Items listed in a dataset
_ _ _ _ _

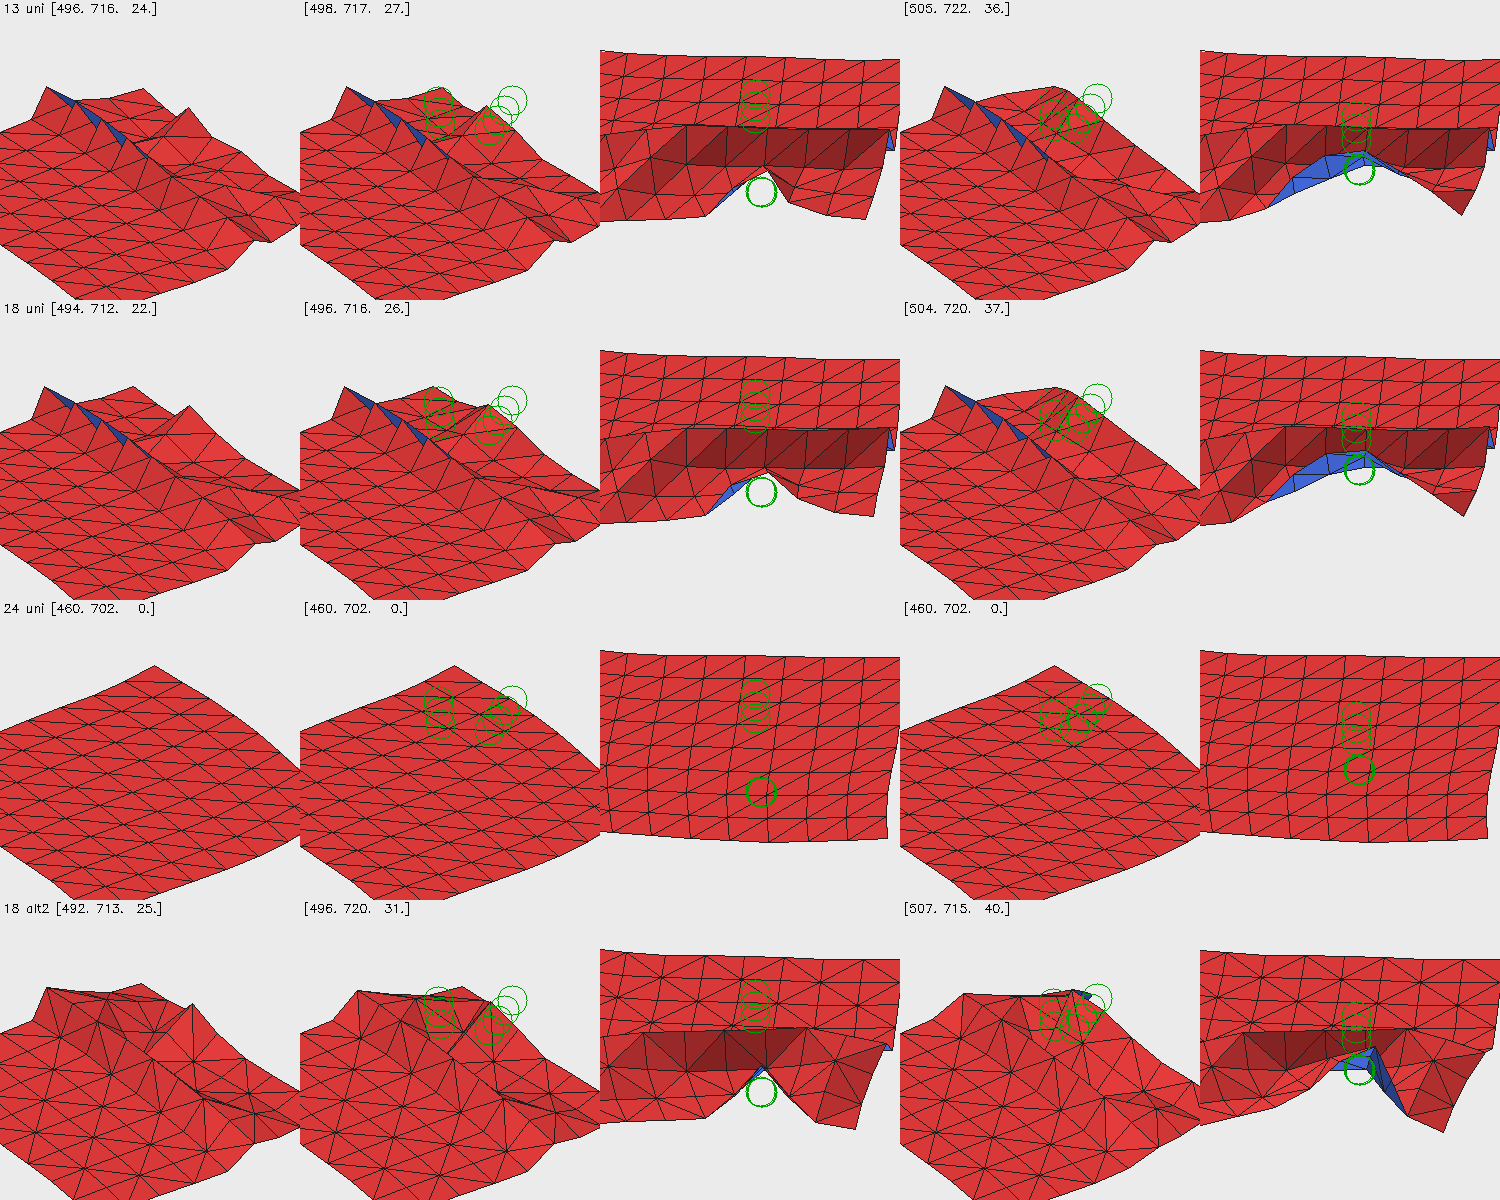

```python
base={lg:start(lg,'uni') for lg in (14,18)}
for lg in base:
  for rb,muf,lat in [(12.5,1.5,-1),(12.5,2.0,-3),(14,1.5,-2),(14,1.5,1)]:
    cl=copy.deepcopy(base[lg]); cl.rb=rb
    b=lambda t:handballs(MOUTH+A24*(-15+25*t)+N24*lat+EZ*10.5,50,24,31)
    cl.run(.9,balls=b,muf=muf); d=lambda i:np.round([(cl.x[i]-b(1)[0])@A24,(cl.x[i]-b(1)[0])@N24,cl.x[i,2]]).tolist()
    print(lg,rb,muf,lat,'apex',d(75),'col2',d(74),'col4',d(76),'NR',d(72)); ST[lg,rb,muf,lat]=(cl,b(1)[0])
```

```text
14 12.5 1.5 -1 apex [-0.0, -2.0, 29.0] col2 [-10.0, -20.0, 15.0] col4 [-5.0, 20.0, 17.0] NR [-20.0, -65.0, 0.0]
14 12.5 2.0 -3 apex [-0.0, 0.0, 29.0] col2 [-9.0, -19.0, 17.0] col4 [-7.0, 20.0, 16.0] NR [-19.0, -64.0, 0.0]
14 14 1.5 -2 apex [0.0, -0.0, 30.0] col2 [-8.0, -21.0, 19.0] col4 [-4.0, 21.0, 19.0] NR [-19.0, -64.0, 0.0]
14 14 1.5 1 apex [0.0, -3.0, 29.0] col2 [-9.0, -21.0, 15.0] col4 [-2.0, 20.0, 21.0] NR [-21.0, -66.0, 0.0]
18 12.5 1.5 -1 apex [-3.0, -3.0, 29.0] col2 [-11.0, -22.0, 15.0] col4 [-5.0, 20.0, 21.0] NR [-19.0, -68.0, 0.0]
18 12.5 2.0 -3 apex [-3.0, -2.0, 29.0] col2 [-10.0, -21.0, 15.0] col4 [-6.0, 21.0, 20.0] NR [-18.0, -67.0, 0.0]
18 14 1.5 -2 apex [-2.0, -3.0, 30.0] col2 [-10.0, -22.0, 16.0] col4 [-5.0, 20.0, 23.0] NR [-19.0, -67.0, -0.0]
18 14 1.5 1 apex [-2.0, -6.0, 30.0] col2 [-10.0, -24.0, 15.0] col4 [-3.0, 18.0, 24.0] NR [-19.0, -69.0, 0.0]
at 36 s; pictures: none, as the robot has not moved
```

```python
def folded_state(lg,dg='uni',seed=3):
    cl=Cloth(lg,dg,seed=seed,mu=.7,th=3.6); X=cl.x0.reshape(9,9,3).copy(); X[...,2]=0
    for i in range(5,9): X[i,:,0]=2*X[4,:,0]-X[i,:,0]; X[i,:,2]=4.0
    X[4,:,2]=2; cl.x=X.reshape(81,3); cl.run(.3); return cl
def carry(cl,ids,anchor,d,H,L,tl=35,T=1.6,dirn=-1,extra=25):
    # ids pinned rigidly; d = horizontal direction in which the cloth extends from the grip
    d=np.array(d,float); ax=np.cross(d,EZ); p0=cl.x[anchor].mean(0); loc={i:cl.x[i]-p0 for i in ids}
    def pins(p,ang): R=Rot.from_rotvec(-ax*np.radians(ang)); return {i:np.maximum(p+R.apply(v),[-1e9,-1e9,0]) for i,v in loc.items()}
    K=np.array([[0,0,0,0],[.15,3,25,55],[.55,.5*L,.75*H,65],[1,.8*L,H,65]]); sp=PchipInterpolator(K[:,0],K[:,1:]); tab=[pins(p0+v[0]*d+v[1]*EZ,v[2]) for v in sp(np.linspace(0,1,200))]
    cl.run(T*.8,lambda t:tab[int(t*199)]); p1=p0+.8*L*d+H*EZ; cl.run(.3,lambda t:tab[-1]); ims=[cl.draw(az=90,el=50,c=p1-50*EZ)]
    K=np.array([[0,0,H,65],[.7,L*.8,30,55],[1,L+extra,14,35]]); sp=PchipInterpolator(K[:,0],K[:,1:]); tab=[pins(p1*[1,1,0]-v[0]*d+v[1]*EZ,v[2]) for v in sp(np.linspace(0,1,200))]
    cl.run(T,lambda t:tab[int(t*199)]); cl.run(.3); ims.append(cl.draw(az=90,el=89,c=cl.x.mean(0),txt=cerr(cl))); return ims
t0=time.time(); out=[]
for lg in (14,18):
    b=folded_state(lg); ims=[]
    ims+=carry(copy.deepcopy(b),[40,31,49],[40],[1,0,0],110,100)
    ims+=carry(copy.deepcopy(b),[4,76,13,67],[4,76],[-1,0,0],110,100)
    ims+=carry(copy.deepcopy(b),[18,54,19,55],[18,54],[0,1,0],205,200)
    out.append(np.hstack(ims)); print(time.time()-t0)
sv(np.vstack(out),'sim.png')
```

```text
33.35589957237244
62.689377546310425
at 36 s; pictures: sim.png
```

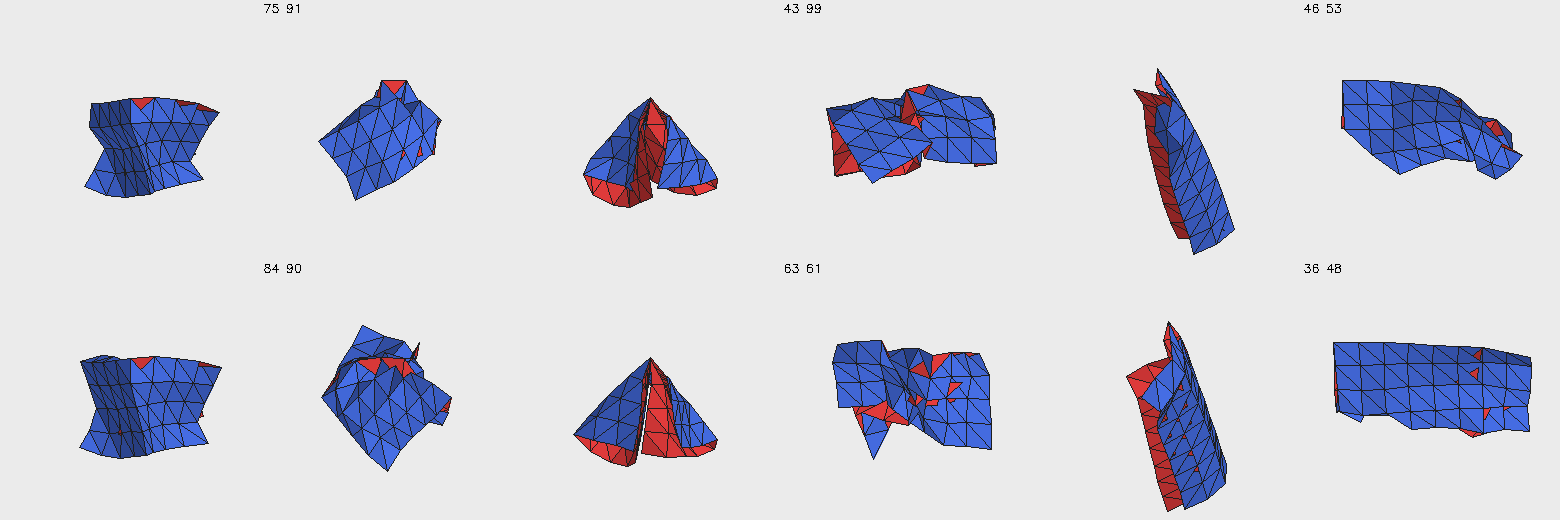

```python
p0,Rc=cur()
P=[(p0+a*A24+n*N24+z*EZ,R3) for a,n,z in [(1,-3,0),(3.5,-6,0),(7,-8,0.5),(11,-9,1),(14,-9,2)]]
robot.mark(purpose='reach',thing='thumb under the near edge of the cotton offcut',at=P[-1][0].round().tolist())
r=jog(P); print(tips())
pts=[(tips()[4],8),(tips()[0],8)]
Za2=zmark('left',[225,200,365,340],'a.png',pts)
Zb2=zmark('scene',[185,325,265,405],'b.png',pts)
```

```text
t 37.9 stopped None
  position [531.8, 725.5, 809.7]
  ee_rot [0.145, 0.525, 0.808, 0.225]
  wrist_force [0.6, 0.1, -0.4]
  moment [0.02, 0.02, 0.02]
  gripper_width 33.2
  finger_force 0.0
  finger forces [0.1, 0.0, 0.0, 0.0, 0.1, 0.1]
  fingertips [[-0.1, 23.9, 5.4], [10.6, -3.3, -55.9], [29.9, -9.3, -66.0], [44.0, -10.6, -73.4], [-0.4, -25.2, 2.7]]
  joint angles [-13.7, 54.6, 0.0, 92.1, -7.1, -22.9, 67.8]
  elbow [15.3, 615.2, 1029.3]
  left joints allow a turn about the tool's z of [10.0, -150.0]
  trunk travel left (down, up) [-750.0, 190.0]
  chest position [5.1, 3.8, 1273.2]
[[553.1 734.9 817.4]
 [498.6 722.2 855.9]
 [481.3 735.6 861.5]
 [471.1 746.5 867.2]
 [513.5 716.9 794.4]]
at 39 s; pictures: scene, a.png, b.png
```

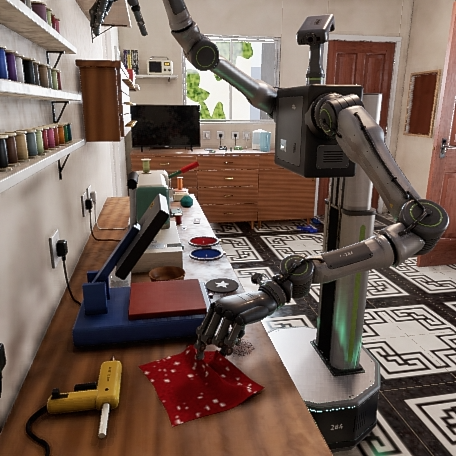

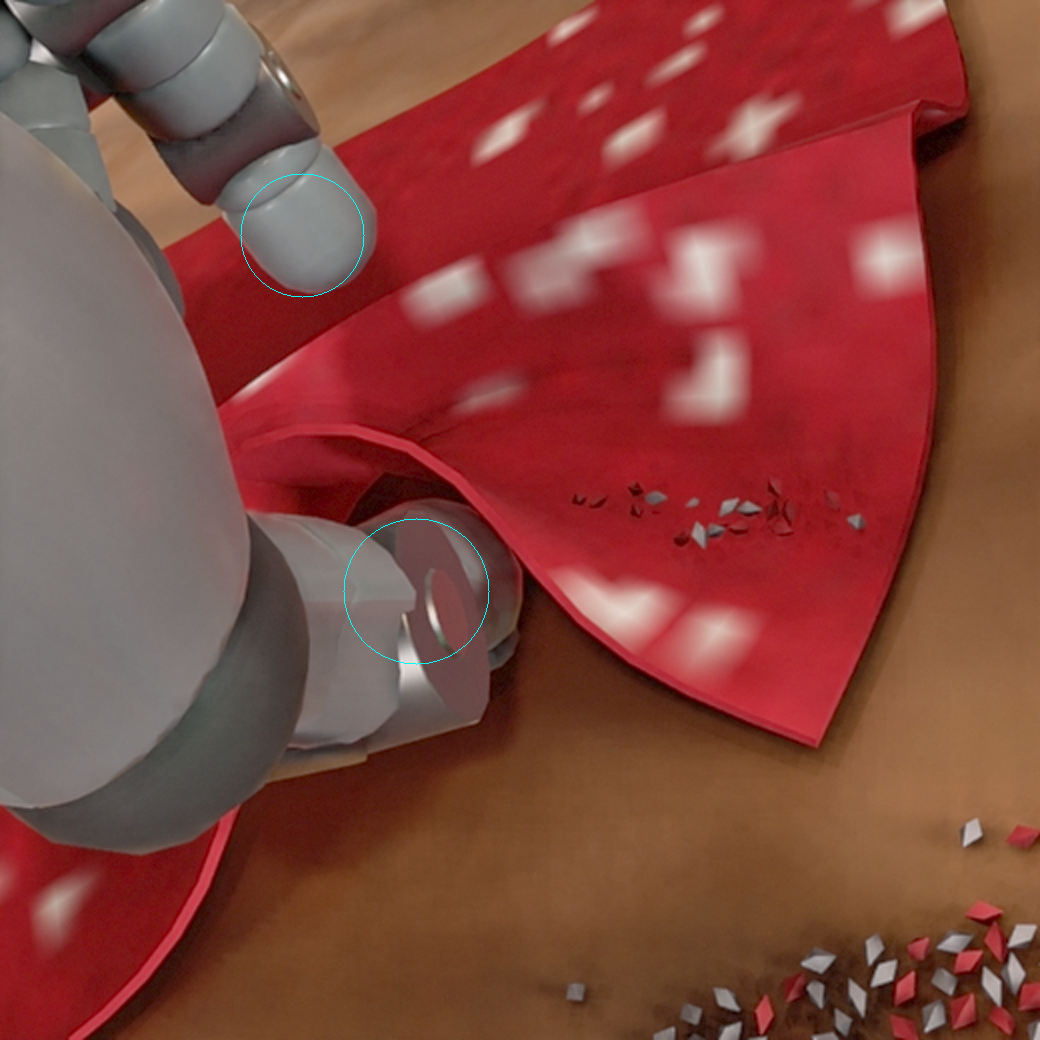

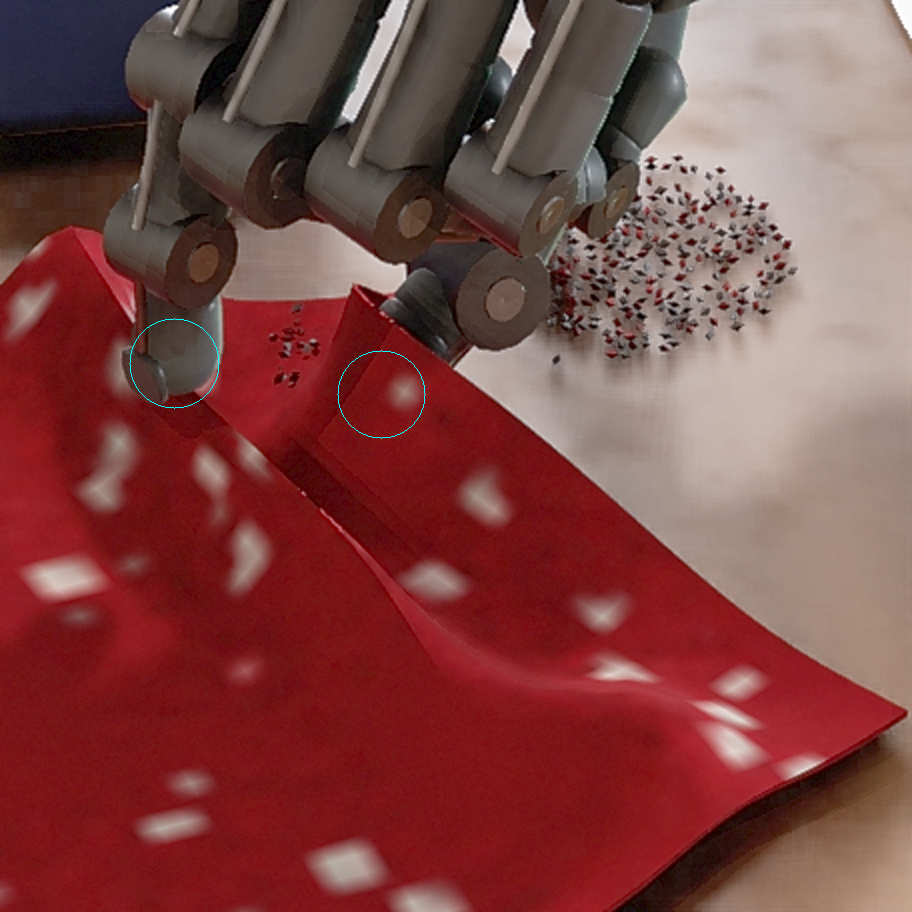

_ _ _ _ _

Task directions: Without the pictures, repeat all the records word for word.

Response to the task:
```python
base={lg:start(lg,'uni') for lg in (14,18)}
for lg in base:
  for rb,muf,lat in [(12.5,1.5,-1),(12.5,2.0,-3),(14,1.5,-2),(14,1.5,1)]:
    cl=copy.deepcopy(base[lg]); cl.rb=rb
    b=lambda t:handballs(MOUTH+A24*(-15+25*t)+N24*lat+EZ*10.5,50,24,31)
    cl.run(.9,balls=b,muf=muf); d=lambda i:np.round([(cl.x[i]-b(1)[0])@A24,(cl.x[i]-b(1)[0])@N24,cl.x[i,2]]).tolist()
    print(lg,rb,muf,lat,'apex',d(75),'col2',d(74),'col4',d(76),'NR',d(72)); ST[lg,rb,muf,lat]=(cl,b(1)[0])
```

```text
14 12.5 1.5 -1 apex [-0.0, -2.0, 29.0] col2 [-10.0, -20.0, 15.0] col4 [-5.0, 20.0, 17.0] NR [-20.0, -65.0, 0.0]
14 12.5 2.0 -3 apex [-0.0, 0.0, 29.0] col2 [-9.0, -19.0, 17.0] col4 [-7.0, 20.0, 16.0] NR [-19.0, -64.0, 0.0]
14 14 1.5 -2 apex [0.0, -0.0, 30.0] col2 [-8.0, -21.0, 19.0] col4 [-4.0, 21.0, 19.0] NR [-19.0, -64.0, 0.0]
14 14 1.5 1 apex [0.0, -3.0, 29.0] col2 [-9.0, -21.0, 15.0] col4 [-2.0, 20.0, 21.0] NR [-21.0, -66.0, 0.0]
18 12.5 1.5 -1 apex [-3.0, -3.0, 29.0] col2 [-11.0, -22.0, 15.0] col4 [-5.0, 20.0, 21.0] NR [-19.0, -68.0, 0.0]
18 12.5 2.0 -3 apex [-3.0, -2.0, 29.0] col2 [-10.0, -21.0, 15.0] col4 [-6.0, 21.0, 20.0] NR [-18.0, -67.0, 0.0]
18 14 1.5 -2 apex [-2.0, -3.0, 30.0] col2 [-10.0, -22.0, 16.0] col4 [-5.0, 20.0, 23.0] NR [-19.0, -67.0, -0.0]
18 14 1.5 1 apex [-2.0, -6.0, 30.0] col2 [-10.0, -24.0, 15.0] col4 [-3.0, 18.0, 24.0] NR [-19.0, -69.0, 0.0]
at 36 s; pictures: none, as the robot has not moved
```

```python
def folded_state(lg,dg='uni',seed=3):
    cl=Cloth(lg,dg,seed=seed,mu=.7,th=3.6); X=cl.x0.reshape(9,9,3).copy(); X[...,2]=0
    for i in range(5,9): X[i,:,0]=2*X[4,:,0]-X[i,:,0]; X[i,:,2]=4.0
    X[4,:,2]=2; cl.x=X.reshape(81,3); cl.run(.3); return cl
def carry(cl,ids,anchor,d,H,L,tl=35,T=1.6,dirn=-1,extra=25):
    # ids pinned rigidly; d = horizontal direction in which the cloth extends from the grip
    d=np.array(d,float); ax=np.cross(d,EZ); p0=cl.x[anchor].mean(0); loc={i:cl.x[i]-p0 for i in ids}
    def pins(p,ang): R=Rot.from_rotvec(-ax*np.radians(ang)); return {i:np.maximum(p+R.apply(v),[-1e9,-1e9,0]) for i,v in loc.items()}
    K=np.array([[0,0,0,0],[.15,3,25,55],[.55,.5*L,.75*H,65],[1,.8*L,H,65]]); sp=PchipInterpolator(K[:,0],K[:,1:]); tab=[pins(p0+v[0]*d+v[1]*EZ,v[2]) for v in sp(np.linspace(0,1,200))]
    cl.run(T*.8,lambda t:tab[int(t*199)]); p1=p0+.8*L*d+H*EZ; cl.run(.3,lambda t:tab[-1]); ims=[cl.draw(az=90,el=50,c=p1-50*EZ)]
    K=np.array([[0,0,H,65],[.7,L*.8,30,55],[1,L+extra,14,35]]); sp=PchipInterpolator(K[:,0],K[:,1:]); tab=[pins(p1*[1,1,0]-v[0]*d+v[1]*EZ,v[2]) for v in sp(np.linspace(0,1,200))]
    cl.run(T,lambda t:tab[int(t*199)]); cl.run(.3); ims.append(cl.draw(az=90,el=89,c=cl.x.mean(0),txt=cerr(cl))); return ims
t0=time.time(); out=[]
for lg in (14,18):
    b=folded_state(lg); ims=[]
    ims+=carry(copy.deepcopy(b),[40,31,49],[40],[1,0,0],110,100)
    ims+=carry(copy.deepcopy(b),[4,76,13,67],[4,76],[-1,0,0],110,100)
    ims+=carry(copy.deepcopy(b),[18,54,19,55],[18,54],[0,1,0],205,200)
    out.append(np.hstack(ims)); print(time.time()-t0)
sv(np.vstack(out),'sim.png')
```

```text
33.35589957237244
62.689377546310425
at 36 s; pictures: sim.png
```


```python
p0,Rc=cur()
P=[(p0+a*A24+n*N24+z*EZ,R3) for a,n,z in [(1,-3,0),(3.5,-6,0),(7,-8,0.5),(11,-9,1),(14,-9,2)]]
robot.mark(purpose='reach',thing='thumb under the near edge of the cotton offcut',at=P[-1][0].round().tolist())
r=jog(P); print(tips())
pts=[(tips()[4],8),(tips()[0],8)]
Za2=zmark('left',[225,200,365,340],'a.png',pts)
Zb2=zmark('scene',[185,325,265,405],'b.png',pts)
```

```text
t 37.9 stopped None
  position [531.8, 725.5, 809.7]
  ee_rot [0.145, 0.525, 0.808, 0.225]
  wrist_force [0.6, 0.1, -0.4]
  moment [0.02, 0.02, 0.02]
  gripper_width 33.2
  finger_force 0.0
  finger forces [0.1, 0.0, 0.0, 0.0, 0.1, 0.1]
  fingertips [[-0.1, 23.9, 5.4], [10.6, -3.3, -55.9], [29.9, -9.3, -66.0], [44.0, -10.6, -73.4], [-0.4, -25.2, 2.7]]
  joint angles [-13.7, 54.6, 0.0, 92.1, -7.1, -22.9, 67.8]
  elbow [15.3, 615.2, 1029.3]
  left joints allow a turn about the tool's z of [10.0, -150.0]
  trunk travel left (down, up) [-750.0, 190.0]
  chest position [5.1, 3.8, 1273.2]
[[553.1 734.9 817.4]
 [498.6 722.2 855.9]
 [481.3 735.6 861.5]
 [471.1 746.5 867.2]
 [513.5 716.9 794.4]]
at 39 s; pictures: scene, a.png, b.png
```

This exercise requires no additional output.